En el grupo que conformábamos se elegía, para leer en voz alta los subtítulos de las películas extranjeras, al que tuviera mejor dominio de la lectura, para que de esa manera los más pequeños de la flota que aún no sabían leer, o lo hacían con lentitud, pudieran entender la trama del film. Dicha lectura, que a veces me tocaba realizar, se hacía a todo pulmón sin que ninguno de los asistentes que nos rodeaban se molestara, pues todo mundo estaba comentando las acciones en voz alta, o lanzando albures, o buscando a algún conocido a viva voz, había niños de pecho llorando, sin contar las mentadas de madre al cácaro cuando así lo ameritaba.

 

Pero esta parte era sólo la introducción a la experiencia educativa, pues las películas vistas nos proporcionaban material para entretenernos el resto de la semana. Por las tardes, después de clases, algunos días nos reuníamos en casa de mi bisabuelo, donde gozábamos de libertad para hacer lo que quisiéramos sin la supervisión de adultos: jugar a las canicas, sentarnos por ahí a leer revistas de historietas, o para recrear colectivamente las cintas contempladas.

 

La estrategia pedagógica consistía en que, espontáneamente, alguno de la banda comenzaba recordando en voz alta la parte de la película que le había gustado o llamado la atención, sin importar que fuera del inicio de ésta. Después de dicho comentario inicial, algún otro corregía o complementaba la descripción y la enlazaba con otros segmentos. Enseguida los demás íbamos recreando la historia, pero no sólo a partir de los sucesos observados, sino que introducíamos situaciones hipotéticas pretendiendo explicar los sucesos de la trama.

 

La recreación incluía no solamente el relato de lo visto, comprendía lo que nosotros imaginábamos que ocurría entre escenas: las intenciones de los personajes, sus sentimientos, antagonismos.
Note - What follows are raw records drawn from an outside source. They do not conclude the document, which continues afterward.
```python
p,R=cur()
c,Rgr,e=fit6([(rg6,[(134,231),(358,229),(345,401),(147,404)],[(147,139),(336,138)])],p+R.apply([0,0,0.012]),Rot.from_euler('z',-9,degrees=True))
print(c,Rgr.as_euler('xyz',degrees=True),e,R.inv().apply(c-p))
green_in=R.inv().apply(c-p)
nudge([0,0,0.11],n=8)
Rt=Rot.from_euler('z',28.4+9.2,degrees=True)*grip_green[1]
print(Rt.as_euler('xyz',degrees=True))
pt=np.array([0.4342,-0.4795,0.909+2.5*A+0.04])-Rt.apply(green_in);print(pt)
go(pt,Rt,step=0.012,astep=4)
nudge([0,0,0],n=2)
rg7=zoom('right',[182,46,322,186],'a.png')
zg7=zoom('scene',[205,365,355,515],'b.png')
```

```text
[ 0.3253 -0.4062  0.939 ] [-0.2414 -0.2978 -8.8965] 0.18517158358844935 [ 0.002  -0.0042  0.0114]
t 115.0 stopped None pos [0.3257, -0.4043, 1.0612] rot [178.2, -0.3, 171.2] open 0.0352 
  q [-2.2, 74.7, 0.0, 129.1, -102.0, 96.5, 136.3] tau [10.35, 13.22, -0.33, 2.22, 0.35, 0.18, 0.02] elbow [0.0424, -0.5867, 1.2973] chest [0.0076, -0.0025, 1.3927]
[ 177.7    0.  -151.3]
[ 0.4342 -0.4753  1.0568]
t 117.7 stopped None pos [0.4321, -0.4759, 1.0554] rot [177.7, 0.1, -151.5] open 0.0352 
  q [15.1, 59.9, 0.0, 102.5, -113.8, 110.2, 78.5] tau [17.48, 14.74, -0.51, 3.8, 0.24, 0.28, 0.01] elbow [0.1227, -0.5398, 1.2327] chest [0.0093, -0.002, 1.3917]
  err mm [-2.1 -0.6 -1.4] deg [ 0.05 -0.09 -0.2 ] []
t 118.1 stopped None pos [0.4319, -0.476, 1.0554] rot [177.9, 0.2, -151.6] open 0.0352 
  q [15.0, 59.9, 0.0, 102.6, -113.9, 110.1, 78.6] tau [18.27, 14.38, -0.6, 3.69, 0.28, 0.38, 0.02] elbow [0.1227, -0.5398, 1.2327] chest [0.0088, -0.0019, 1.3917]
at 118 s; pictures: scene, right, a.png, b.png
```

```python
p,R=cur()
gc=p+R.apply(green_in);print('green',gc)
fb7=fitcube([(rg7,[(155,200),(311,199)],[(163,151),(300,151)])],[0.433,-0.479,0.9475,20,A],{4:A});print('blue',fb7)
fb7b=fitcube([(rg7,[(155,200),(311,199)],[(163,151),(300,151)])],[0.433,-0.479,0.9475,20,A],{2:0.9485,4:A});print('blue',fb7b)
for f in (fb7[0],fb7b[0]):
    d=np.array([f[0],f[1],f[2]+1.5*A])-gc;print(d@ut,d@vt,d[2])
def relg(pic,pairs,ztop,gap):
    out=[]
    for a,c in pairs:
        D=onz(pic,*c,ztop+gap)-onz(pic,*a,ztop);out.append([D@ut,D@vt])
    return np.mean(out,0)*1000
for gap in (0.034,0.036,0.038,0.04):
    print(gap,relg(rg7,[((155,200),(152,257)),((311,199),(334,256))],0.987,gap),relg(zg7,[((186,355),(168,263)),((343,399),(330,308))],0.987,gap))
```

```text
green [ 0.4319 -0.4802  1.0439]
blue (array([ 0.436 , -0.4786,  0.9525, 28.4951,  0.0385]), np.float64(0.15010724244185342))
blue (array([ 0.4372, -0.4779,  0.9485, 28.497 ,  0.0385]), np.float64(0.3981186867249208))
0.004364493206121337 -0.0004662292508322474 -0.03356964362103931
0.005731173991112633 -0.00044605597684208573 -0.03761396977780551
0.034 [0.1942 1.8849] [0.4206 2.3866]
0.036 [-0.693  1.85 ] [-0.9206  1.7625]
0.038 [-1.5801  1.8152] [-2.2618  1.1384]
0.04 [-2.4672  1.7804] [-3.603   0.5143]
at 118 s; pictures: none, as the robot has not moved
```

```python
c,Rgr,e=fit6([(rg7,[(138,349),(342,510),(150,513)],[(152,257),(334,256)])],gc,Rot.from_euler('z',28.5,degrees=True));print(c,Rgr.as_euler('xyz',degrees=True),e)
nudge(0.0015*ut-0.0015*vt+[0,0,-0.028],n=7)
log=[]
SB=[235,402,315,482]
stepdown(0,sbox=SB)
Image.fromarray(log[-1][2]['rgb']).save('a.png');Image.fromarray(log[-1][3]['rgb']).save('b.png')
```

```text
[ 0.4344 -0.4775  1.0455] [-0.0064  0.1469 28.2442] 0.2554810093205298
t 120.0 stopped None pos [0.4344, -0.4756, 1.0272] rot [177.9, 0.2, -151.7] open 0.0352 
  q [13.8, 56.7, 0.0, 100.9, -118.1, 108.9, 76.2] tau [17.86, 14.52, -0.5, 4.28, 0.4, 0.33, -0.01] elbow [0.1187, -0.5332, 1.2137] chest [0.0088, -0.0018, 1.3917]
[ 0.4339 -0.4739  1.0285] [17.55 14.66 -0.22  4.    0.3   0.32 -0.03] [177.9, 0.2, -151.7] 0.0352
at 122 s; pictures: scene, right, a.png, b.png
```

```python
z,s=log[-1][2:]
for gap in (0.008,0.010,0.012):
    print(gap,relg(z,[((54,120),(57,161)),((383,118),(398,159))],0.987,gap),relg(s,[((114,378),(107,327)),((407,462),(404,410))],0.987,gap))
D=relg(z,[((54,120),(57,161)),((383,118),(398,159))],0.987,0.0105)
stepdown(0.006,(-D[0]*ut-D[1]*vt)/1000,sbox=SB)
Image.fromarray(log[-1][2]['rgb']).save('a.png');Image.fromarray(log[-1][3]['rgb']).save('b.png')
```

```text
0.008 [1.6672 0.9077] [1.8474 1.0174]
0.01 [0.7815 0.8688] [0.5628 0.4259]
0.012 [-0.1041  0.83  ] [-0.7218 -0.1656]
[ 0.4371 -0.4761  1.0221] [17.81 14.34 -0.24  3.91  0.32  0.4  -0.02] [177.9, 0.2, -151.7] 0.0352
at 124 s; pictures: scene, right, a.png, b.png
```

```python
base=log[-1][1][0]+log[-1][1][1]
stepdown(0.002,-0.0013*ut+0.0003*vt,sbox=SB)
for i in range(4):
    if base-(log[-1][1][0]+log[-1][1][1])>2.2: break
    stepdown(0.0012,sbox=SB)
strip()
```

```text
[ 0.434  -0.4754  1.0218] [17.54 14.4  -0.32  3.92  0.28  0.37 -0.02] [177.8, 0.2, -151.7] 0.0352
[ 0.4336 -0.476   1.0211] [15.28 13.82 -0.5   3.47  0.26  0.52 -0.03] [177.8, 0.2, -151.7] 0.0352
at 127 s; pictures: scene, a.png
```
En fin, el resultado final era una compleja historia mucho más interesante, para nosotros, que el filme presenciado.

 

Este ejercicio espontáneo se repetiría años más tarde –los niños convertidos en adolescentes, los adolescentes en jóvenes adultos– con una variante. Durante las vacaciones de verano mis hermanos y yo –y tal vez un primo o un amigo– solíamos coincidir en la amplia casa de mis padres. Unos sentados en alguna silla o sillón, otros en el suelo, todos con la mente divagando. De pronto, alguien tomaba un libro que estuviera por ahí, novela o cuento, y comenzaba a leer en silencio.

 

No faltaba quien lo imitara, en pocos minutos cada uno se concentraba en su propia lectura. Pero, al igual que en el cine de barriada, de pronto cualquiera del grupo comentaba en voz alta lo que estaba leyendo, recomendándolo a los demás; no faltaba el que hiciera una pregunta o comentario sobre el título del libro o sobre el autor, desatándose a partir de ello una charla colectiva sobre esa temática, abordando otras obras, cada uno externando su opinión al respecto. Ahora les llaman círculos de lectura y están debidamente planificados, supervisados y evaluados. Bueno.

 

En aquellos veranos fue que recorrimos con gran deleite casi toda la literatura del “boom” latinoamericano –García Márquez, Cortázar, Fuentes, Vargas Llosa, etcétera– y otra más amplia que incluía a José Revueltas, Sartre, Juan Rulfo, Lovecraft y tantos más. Aquellos pocos libros que andaban por ahí, circulaban de mano en mano; en su oportunidad eran comentados colectivamente.

 

En retrospectiva, recordando aquellas experiencias educativas que realmente impactaron en nuestra formación, creo que los términos clave son: libertad y sentido de la comunidad.

 

Reflexionar para comprender lo que se ve y lo que no se ve.